I Don't see a chance here :-(
So I'm back to zero!
More ideas please! :-D
Here's why:
MonteCarlso algorithms rely on the information the "random solving" gives them, to see weather the initial move was good or bad.
But applying an random algorithm to this problem isn't a good idea because my simulations show: a random algo can't solve a single board out of 500. So there's no information to get from that....
On A*:
After thinking some time about it I can't see how it fits in here. I have no complete game graph to search in and my heuristic is not suitable either...
I Don't see a chance here :-(
So I'm back to zero!
More ideas please! :-D
Quote: Original post by VanKurt
Okay, I looked into UTC and MonteCarlo algorithms. Sadly I'm now pretty sure this won't work.
Here's why:
MonteCarlso algorithms rely on the information the "random solving" gives them, to see weather the initial move was good or bad.
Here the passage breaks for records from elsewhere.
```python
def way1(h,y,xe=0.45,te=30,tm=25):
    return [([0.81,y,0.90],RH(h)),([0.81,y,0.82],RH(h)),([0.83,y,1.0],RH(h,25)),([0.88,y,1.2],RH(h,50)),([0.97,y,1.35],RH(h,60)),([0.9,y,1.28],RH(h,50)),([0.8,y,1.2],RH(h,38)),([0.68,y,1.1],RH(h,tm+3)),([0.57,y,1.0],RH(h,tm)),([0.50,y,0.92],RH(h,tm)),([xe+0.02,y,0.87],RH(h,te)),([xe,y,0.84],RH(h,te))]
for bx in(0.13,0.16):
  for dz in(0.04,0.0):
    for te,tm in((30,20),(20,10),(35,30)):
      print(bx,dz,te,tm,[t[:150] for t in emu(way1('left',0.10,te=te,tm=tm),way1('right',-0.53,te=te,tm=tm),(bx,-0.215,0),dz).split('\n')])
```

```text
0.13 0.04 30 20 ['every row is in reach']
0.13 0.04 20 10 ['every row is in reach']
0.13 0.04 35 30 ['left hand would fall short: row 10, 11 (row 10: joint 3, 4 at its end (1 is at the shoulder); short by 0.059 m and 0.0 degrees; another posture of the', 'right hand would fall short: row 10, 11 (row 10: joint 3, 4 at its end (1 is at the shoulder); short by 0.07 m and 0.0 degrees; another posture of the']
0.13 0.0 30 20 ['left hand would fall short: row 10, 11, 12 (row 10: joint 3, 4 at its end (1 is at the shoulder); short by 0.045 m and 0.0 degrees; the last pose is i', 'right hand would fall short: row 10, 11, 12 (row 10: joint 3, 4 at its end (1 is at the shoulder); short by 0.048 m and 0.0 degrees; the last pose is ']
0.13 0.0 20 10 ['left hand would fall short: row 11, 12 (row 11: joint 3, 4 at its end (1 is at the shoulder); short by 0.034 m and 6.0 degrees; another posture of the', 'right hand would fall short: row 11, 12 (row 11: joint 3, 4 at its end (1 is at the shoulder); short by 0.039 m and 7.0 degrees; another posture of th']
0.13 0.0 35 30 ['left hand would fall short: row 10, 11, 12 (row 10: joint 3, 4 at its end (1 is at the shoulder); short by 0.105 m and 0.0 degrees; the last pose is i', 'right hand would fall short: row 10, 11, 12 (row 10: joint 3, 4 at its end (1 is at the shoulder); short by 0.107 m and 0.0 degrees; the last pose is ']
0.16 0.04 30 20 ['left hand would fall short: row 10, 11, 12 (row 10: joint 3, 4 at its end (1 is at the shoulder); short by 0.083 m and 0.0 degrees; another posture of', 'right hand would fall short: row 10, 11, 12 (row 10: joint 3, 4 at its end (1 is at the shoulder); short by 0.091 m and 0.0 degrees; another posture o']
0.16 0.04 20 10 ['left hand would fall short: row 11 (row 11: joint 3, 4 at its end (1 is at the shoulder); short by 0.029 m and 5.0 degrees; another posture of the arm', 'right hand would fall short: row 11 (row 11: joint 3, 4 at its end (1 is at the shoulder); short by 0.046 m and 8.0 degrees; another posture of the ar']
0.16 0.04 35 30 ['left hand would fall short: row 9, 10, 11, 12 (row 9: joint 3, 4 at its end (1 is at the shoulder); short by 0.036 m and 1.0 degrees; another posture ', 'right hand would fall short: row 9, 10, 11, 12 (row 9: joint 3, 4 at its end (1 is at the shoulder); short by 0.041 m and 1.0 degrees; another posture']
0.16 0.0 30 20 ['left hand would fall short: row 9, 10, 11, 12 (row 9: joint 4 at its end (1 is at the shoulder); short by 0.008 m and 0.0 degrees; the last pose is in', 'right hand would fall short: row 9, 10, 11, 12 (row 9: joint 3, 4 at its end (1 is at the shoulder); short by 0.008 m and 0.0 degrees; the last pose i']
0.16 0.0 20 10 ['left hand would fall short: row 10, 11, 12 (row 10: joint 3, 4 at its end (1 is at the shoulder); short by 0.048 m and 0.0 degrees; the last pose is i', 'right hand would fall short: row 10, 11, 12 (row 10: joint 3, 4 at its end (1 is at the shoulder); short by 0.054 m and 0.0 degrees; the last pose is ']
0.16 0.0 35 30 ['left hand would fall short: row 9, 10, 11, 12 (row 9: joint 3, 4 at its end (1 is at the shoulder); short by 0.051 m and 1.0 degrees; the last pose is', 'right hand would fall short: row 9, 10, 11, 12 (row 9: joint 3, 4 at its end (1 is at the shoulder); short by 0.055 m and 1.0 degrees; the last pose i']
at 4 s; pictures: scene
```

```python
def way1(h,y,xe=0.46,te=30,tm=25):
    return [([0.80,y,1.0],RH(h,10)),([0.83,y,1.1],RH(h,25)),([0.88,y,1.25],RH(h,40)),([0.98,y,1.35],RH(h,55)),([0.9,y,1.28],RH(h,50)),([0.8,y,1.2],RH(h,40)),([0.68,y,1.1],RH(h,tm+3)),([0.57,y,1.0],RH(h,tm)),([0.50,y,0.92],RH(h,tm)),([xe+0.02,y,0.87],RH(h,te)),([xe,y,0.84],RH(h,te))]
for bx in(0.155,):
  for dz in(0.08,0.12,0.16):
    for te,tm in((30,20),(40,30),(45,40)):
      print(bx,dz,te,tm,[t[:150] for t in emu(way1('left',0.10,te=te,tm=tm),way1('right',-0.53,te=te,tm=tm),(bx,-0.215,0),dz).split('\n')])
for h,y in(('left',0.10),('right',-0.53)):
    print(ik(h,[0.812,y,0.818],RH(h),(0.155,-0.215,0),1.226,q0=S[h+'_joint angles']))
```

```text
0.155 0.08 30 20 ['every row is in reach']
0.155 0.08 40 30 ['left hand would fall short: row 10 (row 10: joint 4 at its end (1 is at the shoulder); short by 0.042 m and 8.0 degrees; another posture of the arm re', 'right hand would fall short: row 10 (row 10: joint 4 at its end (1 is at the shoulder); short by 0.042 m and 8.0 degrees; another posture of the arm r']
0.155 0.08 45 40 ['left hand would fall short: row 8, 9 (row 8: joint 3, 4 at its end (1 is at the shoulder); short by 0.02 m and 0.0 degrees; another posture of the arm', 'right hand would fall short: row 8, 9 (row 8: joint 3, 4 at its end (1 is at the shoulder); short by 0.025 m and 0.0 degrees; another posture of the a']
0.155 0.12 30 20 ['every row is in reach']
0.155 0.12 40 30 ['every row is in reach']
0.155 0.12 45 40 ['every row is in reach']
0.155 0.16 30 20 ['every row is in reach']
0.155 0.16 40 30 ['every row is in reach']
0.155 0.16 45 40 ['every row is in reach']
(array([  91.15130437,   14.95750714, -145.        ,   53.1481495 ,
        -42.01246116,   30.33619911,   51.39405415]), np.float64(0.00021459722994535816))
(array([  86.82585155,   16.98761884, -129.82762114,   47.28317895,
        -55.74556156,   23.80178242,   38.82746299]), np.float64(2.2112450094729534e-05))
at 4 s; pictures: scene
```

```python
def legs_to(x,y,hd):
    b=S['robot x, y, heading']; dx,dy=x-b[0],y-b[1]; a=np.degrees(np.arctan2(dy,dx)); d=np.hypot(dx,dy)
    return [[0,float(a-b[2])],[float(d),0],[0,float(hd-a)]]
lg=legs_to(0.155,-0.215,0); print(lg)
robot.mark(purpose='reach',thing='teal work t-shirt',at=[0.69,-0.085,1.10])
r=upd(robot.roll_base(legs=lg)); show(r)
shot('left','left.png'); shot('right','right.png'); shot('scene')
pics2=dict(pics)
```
But applying an random algorithm to this problem isn't a good idea because my simulations show: a random algo can't solve a single board out of 500. So there's no information to get from that....
I did mention that caveat when I first suggested it. However, I believe random solving will solve all of those puzzles with probability 1; It might take a really long time, though. :)
Quote: On A*:
After thinking some time about it I can't see how it fits in here. I have no complete game graph to search in and my heuristic is not suitable either...
I Don't see a chance here :-(
You don't need to have the entire graph in memory to apply A*. You do have the complete game graph in the sense that you can query what the neighbors of any node are. Really, that's all you need.
About the suitability of the heuristic, any heuristic "works", but certain heuristics will be much better than others and certain heuristics won't guarantee that you find the shortest solution.